Viele Erfolgsbeispiele
Als illegale Einwanderin hat Karla noch nie in ihrem Leben einen Bank-Kredit bekommen. Trotzdem ist ihr kleines Catering-Unternehmen von Jahr zu Jahr gewachsen. Derzeit könnte das Geschäft kaum besser laufen:
"Sehr sehr gut! Ich bin so glücklich mit der Entwicklung von 'Karlas Catering'! Ich habe so viele Träume! Wow! Ich will überall in den USA verkaufen!"
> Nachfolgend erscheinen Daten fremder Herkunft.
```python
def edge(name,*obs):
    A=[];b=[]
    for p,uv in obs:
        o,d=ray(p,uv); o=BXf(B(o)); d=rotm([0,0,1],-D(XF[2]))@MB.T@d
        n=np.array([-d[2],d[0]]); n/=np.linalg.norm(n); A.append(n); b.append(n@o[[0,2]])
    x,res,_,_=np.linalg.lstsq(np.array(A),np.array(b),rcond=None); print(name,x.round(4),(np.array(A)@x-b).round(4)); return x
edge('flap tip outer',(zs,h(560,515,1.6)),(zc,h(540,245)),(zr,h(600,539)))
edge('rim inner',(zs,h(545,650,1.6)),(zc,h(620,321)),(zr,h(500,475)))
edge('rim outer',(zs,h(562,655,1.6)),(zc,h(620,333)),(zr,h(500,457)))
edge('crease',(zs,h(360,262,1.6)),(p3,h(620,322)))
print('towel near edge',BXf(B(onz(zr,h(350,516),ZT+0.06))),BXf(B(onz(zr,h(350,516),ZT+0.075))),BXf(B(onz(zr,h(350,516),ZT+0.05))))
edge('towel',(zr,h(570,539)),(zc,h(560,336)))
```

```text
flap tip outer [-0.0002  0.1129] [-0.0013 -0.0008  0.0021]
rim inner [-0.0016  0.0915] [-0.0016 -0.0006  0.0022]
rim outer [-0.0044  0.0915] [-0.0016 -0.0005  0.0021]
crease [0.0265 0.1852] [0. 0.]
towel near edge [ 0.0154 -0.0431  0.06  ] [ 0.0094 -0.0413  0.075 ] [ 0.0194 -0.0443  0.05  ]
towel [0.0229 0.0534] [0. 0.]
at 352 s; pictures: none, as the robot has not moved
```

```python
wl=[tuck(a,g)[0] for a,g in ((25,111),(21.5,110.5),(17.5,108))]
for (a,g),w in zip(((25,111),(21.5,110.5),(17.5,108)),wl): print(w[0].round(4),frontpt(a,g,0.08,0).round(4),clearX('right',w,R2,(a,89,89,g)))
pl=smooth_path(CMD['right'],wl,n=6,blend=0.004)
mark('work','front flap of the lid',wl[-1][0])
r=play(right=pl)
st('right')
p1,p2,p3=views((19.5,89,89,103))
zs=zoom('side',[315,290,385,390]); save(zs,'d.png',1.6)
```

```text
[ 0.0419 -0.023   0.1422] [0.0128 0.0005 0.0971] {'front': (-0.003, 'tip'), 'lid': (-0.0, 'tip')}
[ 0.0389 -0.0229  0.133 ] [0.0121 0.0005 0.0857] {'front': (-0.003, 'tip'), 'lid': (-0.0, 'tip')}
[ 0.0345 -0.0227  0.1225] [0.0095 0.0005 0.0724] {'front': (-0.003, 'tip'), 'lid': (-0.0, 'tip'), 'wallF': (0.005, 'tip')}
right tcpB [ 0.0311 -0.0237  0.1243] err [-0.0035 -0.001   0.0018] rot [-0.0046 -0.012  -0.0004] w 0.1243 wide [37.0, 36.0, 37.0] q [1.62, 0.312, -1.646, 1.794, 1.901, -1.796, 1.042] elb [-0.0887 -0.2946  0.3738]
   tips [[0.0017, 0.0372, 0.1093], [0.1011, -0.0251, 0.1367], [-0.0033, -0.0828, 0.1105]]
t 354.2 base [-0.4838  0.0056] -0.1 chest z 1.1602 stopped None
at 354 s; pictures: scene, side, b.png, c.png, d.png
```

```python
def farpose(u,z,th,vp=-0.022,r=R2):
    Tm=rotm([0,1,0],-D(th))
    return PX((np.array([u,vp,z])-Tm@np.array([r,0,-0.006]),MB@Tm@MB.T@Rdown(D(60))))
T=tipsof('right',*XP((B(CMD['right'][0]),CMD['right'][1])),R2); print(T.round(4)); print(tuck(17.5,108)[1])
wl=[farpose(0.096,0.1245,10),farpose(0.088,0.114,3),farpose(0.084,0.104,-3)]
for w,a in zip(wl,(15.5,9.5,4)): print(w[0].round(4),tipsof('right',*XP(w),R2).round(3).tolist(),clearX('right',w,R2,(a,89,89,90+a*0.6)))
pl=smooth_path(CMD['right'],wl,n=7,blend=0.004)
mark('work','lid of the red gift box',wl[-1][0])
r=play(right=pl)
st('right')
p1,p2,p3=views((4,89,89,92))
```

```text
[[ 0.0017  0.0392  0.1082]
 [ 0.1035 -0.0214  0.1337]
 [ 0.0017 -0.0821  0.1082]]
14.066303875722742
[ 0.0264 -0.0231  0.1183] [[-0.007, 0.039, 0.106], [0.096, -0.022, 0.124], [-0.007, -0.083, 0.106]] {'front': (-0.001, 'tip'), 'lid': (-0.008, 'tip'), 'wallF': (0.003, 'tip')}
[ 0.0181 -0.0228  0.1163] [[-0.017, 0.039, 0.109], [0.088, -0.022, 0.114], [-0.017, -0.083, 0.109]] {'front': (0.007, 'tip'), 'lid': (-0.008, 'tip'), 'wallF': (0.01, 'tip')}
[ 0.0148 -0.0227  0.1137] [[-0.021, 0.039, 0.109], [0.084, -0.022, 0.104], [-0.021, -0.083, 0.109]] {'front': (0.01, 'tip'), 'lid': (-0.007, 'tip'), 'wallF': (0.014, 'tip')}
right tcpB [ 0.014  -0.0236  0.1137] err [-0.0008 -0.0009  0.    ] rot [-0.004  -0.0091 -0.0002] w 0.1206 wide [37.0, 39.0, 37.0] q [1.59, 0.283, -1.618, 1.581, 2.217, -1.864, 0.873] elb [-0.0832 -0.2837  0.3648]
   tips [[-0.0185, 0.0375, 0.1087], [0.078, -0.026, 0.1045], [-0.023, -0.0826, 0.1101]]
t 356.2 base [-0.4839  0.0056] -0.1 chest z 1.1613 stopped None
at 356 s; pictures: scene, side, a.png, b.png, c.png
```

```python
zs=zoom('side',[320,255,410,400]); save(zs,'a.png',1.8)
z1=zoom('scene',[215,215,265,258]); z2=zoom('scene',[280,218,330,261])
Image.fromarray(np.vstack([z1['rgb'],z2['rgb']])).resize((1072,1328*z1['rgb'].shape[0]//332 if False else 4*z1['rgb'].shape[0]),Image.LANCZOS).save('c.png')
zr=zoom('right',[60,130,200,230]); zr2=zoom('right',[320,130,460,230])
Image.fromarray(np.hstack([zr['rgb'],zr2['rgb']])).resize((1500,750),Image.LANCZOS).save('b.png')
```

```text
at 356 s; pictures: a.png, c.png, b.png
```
"Karlas Catering" beliefert Firmen, aber auch Lebensmittelgeschäfte. Morgens um fünf Uhr fängt sie an und oft steht sie noch bis abends um acht in der Küche.
Karla hofft, bald legal in den USA bleiben zu dürfen und einen Bank-Kredit zu bekommen.
"Ich werde mir viel neue Ausrüstung kaufen. Ich werde nach Mexiko gehen, um mich als 'Chef' fortzubilden. Ich will so viel dazu lernen, damit ich meinen Kunden mehr bieten kann."
Nicht alle schaffen wie Karla den Aufstieg aus der Illegalität zur erfolgreichen Unternehmerin. Renata Soto, die Geschäftsführerin im Gemeinschaftszentrum Casa Azafran hat jedoch viele Erfolgsbeispiele erlebt. Entscheidend sei, Einwanderern und Flüchtlingen eine Chance zu geben, sich in der neuen Heimat zu bewähren.
"Einwanderer bringen eine große Entschlossenheit mit, erfolgreich zu sein. Und wegen der vielen Hürden haben sie enorme Kreativität. Diese Energie belebt unsere Wirtschaft und unsere Gesellschaft."